Commercial Brewing vs Homebrewing Conditioning Time

[helibrewer]

Excellent, thanks for taking the time to cover all of that. Did you do the spundig lagers at higher temps? I normally ferment at 48-50 using a thermowell and controller.

 

[betarhoalphadelta]

Now THAT is a very informative post. Thank you. I see your point more clearly now than I did from the first go-round, and it makes sense.

I don't think it was misrepresented to me (interviews with SN & Stone brewers on Brewing Network shows) so much as simplified to a point where I misinterpreted it.

Remember one thing... Just because someone's a professional brewer does not mean they're an expert in brewing science. There's an aspect to brewing (and actually to almost all jobs) where "doing what works" is a hell of a lot more important than "knowing why it works".
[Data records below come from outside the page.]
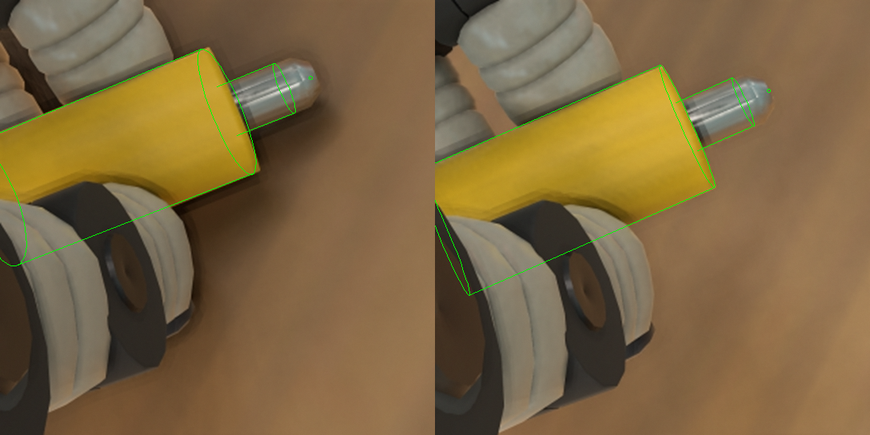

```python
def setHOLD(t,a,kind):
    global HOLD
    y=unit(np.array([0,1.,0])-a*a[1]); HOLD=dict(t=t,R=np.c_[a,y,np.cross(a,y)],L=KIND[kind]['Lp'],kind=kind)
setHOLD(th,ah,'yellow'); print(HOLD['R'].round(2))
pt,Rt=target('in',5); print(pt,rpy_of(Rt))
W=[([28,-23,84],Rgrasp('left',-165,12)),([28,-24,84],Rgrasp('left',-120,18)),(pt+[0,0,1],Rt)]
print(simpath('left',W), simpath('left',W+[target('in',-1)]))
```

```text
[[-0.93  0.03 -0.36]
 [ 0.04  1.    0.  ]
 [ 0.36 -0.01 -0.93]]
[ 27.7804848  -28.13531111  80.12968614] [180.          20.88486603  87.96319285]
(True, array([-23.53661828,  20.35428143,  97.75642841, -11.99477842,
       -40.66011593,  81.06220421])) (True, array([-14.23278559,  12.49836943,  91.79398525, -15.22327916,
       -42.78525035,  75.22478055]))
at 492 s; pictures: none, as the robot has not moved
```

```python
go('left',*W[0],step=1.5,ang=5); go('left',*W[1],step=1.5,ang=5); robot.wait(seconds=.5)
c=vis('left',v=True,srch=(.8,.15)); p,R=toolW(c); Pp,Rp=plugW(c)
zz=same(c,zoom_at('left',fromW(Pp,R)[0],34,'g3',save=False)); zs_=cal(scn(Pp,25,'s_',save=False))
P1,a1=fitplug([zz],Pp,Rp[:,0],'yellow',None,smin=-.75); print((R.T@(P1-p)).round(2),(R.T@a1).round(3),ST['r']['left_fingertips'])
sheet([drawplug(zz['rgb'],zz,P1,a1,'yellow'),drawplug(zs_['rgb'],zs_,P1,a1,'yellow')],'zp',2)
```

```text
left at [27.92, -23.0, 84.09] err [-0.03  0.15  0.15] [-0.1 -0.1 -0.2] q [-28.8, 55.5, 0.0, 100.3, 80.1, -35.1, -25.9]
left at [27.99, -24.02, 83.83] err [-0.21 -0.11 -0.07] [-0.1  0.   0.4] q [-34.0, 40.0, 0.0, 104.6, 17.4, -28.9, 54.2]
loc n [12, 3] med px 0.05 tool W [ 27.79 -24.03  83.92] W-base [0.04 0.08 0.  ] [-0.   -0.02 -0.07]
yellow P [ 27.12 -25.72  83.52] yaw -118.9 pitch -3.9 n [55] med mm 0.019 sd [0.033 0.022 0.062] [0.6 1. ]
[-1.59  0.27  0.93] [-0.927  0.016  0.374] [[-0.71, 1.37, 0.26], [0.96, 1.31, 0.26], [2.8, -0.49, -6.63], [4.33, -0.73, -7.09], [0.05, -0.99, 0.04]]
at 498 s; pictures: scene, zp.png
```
Many of us, as homebrewers, are science geeks (I know I am). That is, we want to know *exactly* what is going on and why. For many of us, it goes well beyond the level of practical knowledge, because many of the things we learn will never have application on the homebrew level. Knowing whether the reduced ester formation in large conical fermenters is due to the geometry of the vessel or due to the added pressure of the liquid is only of value if we will one day have large conical fermenters.

As an example, I interviewed for a job in college at Motorola. The job would be working on microprocessors used in cellular telephone communication. As i was coming out of school with a BSEE, not a PhD, it wouldn't have been my job to determine the signal processing algorithm -- it would be my job to make the processor perform the function I'd been given. Frankly it didn't matter if I understood why that algorithm worked or not, as long as I could make the processor implement it.
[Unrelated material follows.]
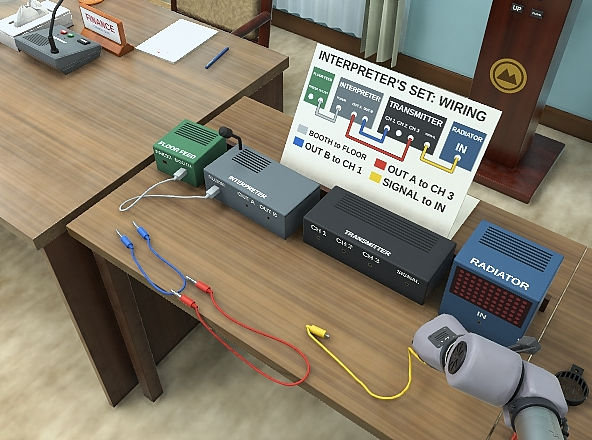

But what's forgotten is that for a pro brewer, knowing whether the reduced ester formation is due to the geometry of the vessel or due to the pressure of the liquid is a lot less important than following procedures that work. If pitching X quantity of good yeast into fermenter of Y shape and size and fermenting at temperature Z result in the right finished product, all that really matters is that they can faithfully repeat that process every time. Even for experienced or experimental brewers, sometimes having really awesome intuitive sense of how to create tasty recipes is a lot more important than knowing the science of fermenter geometry. It may be more important to focus on one thing than another.
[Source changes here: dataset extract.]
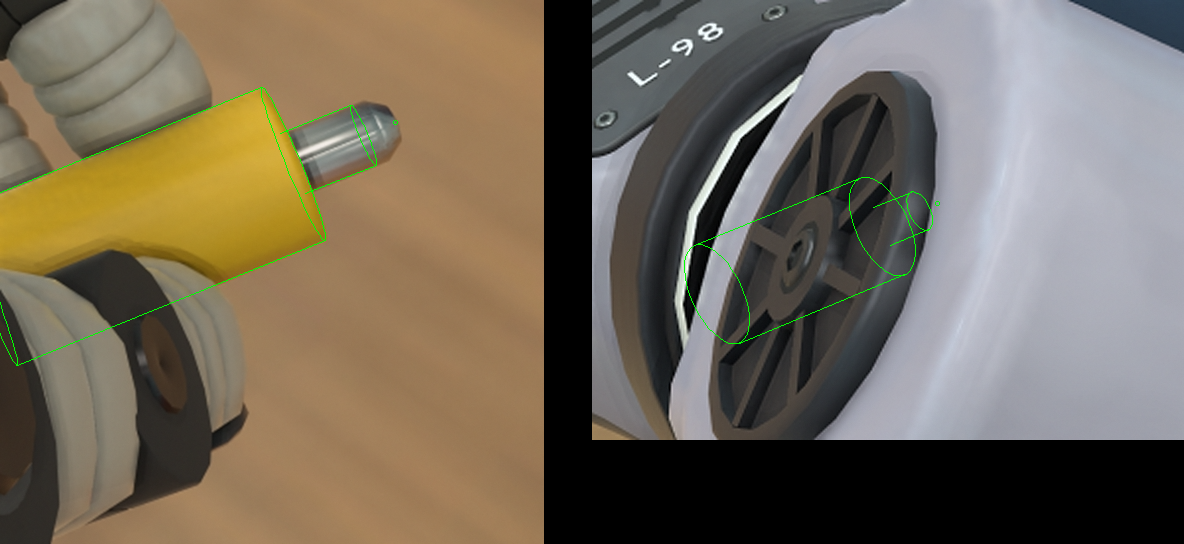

Now, that doesn't mean there's no value in understanding. The brewer who really understands the science may have a better time trying to scale up pilot batches produced on smaller equipment to get the same flavors in big-scale brewing. Or, if perhaps they're getting different results than they expect to get on some batches, knowing the science behind what they're doing helps the better understand how to change their processes to get the result they want. In the engineer example, understanding the algorithm might help to better debug the code and better understand results that "don't look right", or may allow for certain optimization steps that increase efficiency or reduce cost in the system. At the homebrew level, understanding the science *might* help you design a fermenter if you decide you're the tinkering sort that enjoys that thing. Knowing the science might allow you create a fermenter that will work as well at 72 degrees as some of us get at 64 degrees, giving you the freedom to keep your batches outside a temp-controlled fridge during fermentation and thus saving money. There's value in understanding these things, but my point is that it's not exactly required to get the job done.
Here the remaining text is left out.